Peran Kemenekraf dalam Pengembangan Ekonomi Kreatif

Kemenekraf memiliki peran sentral dalam mendukung Kendari sebagai pusat ekonomi kreatif. Dukungan ini tidak hanya terbatas pada penyelenggaraan acara internasional, tetapi juga mencakup pengembangan ekosistem yang berkelanjutan. Kemenekraf berkomitmen untuk memperluas jangkauan produk lokal.

Harsya memuji Kendari atas implementasi peraturan daerah pada tahun 2018 yang berfokus pada perlindungan dan pengembangan sektor kreatif. Regulasi ini menunjukkan keseriusan pemerintah daerah dalam memajukan potensi lokal. Hal ini juga menjadi fondasi kuat bagi pertumbuhan ekonomi kreatif yang terencana dan terarah.

Menteri Kemenekraf menggarisbawahi pentingnya kolaborasi untuk membantu ekonomi kreatif Indonesia unggul secara global. Kolaborasi ini mencakup berbagai sektor, termasuk kuliner, kerajinan, mode, dan seni yang berkualitas. Sinergi antara pemerintah pusat, daerah, pelaku usaha, dan komunitas diharapkan dapat menciptakan dampak positif yang berkelanjutan.

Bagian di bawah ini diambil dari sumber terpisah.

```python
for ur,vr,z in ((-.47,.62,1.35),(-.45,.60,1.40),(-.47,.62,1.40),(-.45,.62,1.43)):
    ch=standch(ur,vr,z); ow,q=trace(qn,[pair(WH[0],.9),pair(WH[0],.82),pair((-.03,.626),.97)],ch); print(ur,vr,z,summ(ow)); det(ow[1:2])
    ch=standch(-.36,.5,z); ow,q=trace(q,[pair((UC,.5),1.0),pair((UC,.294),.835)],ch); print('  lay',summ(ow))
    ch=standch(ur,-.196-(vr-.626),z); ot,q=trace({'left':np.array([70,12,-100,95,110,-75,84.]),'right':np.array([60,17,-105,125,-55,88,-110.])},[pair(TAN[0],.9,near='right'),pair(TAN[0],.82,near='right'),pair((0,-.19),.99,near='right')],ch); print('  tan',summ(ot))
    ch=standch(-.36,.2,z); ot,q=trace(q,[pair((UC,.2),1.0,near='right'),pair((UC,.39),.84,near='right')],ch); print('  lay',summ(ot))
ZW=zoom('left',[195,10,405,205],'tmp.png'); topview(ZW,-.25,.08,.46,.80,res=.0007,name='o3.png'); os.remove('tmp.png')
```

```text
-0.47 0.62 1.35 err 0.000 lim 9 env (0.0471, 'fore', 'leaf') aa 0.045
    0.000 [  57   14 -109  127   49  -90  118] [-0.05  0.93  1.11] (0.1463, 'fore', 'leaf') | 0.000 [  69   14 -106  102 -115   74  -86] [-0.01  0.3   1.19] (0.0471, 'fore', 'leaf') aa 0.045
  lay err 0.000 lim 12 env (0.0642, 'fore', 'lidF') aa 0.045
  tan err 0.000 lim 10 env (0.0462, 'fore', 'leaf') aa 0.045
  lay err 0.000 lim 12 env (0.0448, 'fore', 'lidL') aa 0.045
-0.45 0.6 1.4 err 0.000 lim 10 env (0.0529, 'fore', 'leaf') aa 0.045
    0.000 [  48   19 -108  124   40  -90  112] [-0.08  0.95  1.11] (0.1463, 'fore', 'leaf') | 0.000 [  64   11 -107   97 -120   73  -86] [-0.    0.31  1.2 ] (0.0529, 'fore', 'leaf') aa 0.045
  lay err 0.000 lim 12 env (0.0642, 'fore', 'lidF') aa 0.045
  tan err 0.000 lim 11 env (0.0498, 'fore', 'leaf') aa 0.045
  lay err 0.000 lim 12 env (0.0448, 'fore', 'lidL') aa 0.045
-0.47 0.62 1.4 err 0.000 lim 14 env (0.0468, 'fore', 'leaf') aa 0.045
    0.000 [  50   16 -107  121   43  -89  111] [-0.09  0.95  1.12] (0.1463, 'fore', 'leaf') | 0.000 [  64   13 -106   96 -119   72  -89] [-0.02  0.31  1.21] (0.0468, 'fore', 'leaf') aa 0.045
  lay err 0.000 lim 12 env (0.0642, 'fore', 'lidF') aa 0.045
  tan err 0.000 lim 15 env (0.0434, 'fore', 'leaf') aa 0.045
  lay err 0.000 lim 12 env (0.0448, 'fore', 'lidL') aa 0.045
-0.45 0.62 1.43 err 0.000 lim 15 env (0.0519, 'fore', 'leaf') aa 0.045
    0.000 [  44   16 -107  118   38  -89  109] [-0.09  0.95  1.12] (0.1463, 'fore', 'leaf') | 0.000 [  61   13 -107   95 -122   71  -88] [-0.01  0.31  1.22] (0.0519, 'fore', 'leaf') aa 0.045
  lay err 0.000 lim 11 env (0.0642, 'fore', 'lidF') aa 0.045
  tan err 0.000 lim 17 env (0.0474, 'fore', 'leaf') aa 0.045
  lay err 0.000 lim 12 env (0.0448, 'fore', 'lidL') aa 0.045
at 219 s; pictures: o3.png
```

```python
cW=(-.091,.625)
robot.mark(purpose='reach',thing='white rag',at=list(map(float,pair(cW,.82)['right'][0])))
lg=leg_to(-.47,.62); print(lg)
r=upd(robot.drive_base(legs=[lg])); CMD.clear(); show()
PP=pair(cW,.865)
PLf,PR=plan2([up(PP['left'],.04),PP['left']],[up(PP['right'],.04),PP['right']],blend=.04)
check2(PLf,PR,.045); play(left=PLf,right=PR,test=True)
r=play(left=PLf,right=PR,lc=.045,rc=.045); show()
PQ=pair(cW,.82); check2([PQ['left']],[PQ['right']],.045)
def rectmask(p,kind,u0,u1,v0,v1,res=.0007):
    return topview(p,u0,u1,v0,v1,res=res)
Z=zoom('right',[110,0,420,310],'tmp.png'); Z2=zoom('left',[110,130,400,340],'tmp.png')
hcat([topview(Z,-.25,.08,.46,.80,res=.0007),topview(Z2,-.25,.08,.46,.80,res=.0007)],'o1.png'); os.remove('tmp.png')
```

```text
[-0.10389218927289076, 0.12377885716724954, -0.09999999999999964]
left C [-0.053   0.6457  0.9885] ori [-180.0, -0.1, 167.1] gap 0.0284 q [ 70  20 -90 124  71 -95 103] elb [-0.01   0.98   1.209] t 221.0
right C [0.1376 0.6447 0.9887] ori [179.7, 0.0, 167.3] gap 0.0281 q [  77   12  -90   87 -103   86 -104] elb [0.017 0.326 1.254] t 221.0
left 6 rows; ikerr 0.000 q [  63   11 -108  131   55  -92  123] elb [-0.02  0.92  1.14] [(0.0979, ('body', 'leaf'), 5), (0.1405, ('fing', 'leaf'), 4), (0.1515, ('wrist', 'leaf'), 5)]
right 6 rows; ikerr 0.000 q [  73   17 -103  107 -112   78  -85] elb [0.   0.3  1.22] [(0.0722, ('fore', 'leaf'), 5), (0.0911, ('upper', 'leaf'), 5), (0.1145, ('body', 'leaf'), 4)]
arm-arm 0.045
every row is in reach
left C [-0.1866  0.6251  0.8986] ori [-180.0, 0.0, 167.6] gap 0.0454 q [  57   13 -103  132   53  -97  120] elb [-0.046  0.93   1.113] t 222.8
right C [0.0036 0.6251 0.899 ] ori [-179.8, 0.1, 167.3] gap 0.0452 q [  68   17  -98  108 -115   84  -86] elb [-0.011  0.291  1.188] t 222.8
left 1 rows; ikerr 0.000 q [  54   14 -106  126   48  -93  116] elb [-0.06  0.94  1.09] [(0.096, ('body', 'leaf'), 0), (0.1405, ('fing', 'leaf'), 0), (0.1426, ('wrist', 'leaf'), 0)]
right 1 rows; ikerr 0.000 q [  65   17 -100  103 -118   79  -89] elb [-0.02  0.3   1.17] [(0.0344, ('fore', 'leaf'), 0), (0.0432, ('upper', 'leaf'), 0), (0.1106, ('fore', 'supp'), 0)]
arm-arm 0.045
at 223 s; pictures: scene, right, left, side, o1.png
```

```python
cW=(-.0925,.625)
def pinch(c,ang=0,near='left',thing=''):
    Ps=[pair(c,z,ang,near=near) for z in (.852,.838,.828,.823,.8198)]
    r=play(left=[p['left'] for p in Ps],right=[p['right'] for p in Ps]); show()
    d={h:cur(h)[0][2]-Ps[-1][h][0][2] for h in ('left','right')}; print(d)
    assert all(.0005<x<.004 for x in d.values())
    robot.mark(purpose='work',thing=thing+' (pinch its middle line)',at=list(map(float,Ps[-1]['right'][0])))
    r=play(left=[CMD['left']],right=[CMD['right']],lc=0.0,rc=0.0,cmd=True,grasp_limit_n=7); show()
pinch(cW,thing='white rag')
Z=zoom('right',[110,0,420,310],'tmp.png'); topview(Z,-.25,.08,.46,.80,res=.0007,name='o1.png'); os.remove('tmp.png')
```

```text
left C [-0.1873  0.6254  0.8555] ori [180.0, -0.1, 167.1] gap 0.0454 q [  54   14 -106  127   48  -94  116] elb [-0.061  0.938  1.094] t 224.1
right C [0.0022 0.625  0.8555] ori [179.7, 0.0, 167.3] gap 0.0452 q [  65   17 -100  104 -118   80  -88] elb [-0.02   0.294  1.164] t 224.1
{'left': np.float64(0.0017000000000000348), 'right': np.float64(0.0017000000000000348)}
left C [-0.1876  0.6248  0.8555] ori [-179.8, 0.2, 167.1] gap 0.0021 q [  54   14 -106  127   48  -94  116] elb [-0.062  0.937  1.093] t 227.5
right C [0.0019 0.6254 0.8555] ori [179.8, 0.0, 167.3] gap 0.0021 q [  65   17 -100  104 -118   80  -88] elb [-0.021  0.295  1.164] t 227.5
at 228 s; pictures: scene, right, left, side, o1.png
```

Wali Kota Siska Karina Imran berharap kolaborasi dengan Kemenekraf akan memberikan manfaat jangka panjang. Manfaat ini ditujukan bagi para profesional ekonomi kreatif lokal dan meningkatkan kesejahteraan masyarakat. Ini menunjukkan komitmen bersama untuk mencapai tujuan pembangunan ekonomi yang inklusif dan berkelanjutan di Kendari.